Authors: Howe L, Hardcastle MR, Dittmer KE, Thompson KGPublication: New Zealand Veterinary Journal, Volume 58, Issue 2, pp 110, Apr 2010
Publisher: Taylor and Francis
Animal type: Dog
Subject Terms: Disease/defect, Neoplasia, Oncology, Skeletal/bone/cartilage
Article class: Abstract
Abstract:
Tumour-induced osteomalacia of humans is a renal phosphate-wasting syndrome associated with slow-growing mesenchymal tumours. Seventy to eighty percent of these tumours are classified as phosphaturic mesenchymal tumours of mixed connective tissue, that strongly resemble haemangiopericytomas.
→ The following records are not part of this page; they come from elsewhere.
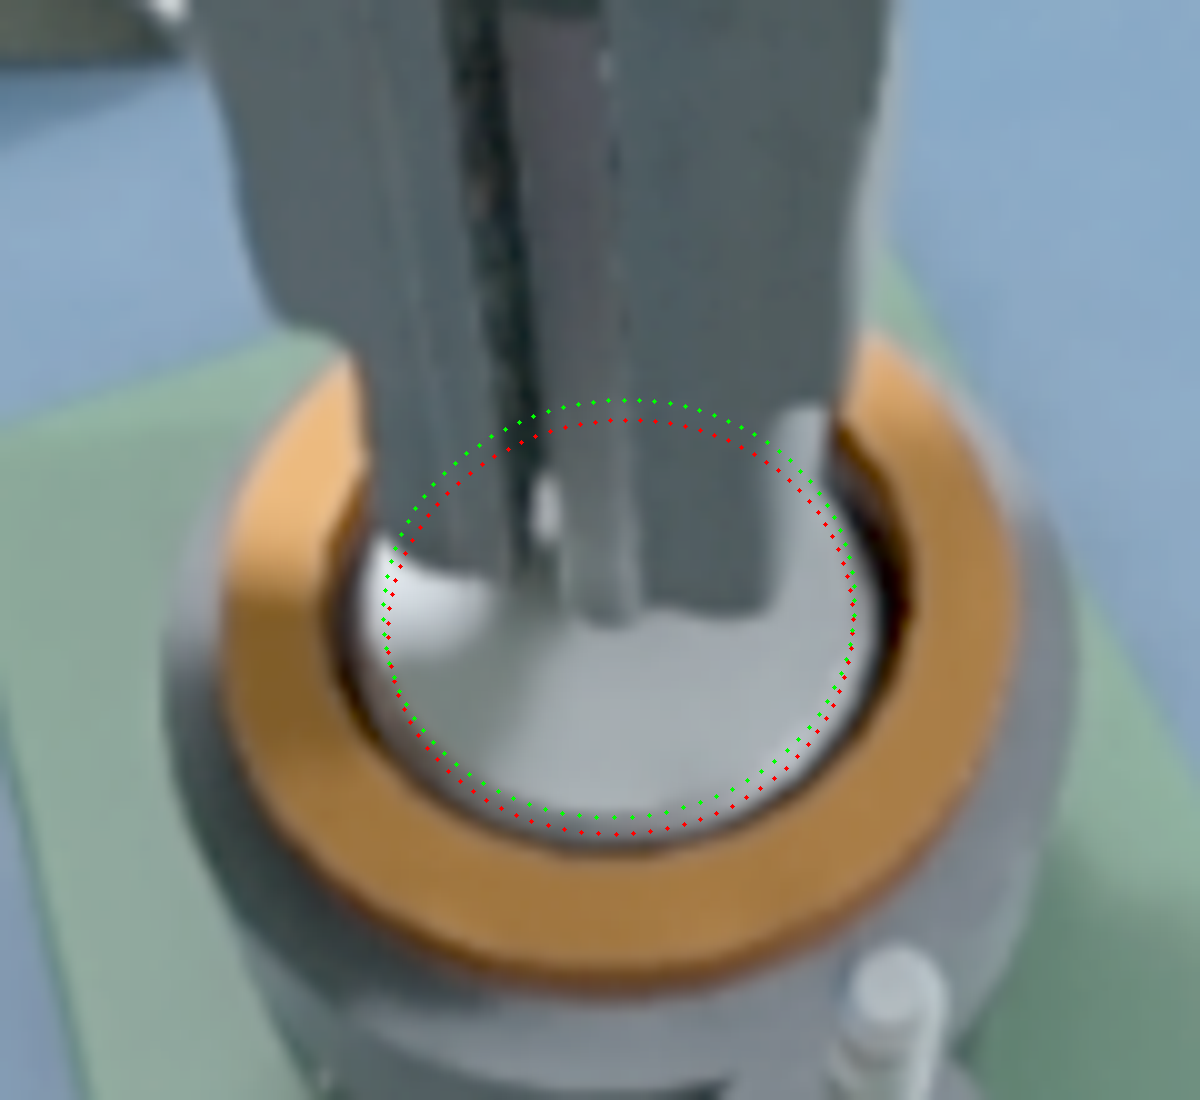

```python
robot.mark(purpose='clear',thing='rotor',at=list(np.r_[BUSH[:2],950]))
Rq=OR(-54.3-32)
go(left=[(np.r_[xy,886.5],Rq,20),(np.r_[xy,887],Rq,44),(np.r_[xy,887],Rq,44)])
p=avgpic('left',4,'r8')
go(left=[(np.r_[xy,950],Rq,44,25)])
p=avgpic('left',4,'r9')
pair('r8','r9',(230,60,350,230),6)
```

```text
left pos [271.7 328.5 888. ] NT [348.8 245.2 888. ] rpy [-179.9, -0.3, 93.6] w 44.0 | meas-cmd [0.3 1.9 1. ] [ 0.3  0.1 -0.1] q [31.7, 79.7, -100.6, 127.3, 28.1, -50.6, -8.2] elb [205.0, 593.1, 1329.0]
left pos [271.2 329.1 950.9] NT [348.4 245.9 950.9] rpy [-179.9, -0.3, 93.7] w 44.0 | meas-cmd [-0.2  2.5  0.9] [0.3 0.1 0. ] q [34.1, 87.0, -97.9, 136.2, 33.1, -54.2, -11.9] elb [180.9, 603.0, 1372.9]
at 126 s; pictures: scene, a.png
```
Affected individuals develop osteomalacia, with bone and muscle pain, hypophosphataemia, and inappropriately low concentrations of 1,25-dihydoxyvitamin D. Surgical removal of the tumour leads to resolution of these clinical signs. These tumours over-express factors known as ‘phosphatonins’, that lead to phosphate-wasting through the kidney, and suppression of renal 1α-hydroxylase. The most important and most researched of these are fibroblast growth factor-23 (FGF23), matrix extracellular phosphoglycoprotein (MEPE), and secreted frizzled-related protein- 4 (sFRP4). In-situ hybridisation, immunohistochemistry, and PCR have shown FGF23 protein and mRNA present in tumour cells of these mesenchymal tumours. Research into this syndrome has uncovered the role of these substances, and others, in the normal physiology of phosphorous homeostasis. Haemangiopericytoma is a common tumour of dogs, but no work has been performed examining the possibility of over-expression of phosphatonin, and tumour-induced osteomalacia in these animals. A study is underway to determine if haemangiopericytomas, and other mesenchymal tumours of dogs, produce FGF23, MEPE or sFRP4.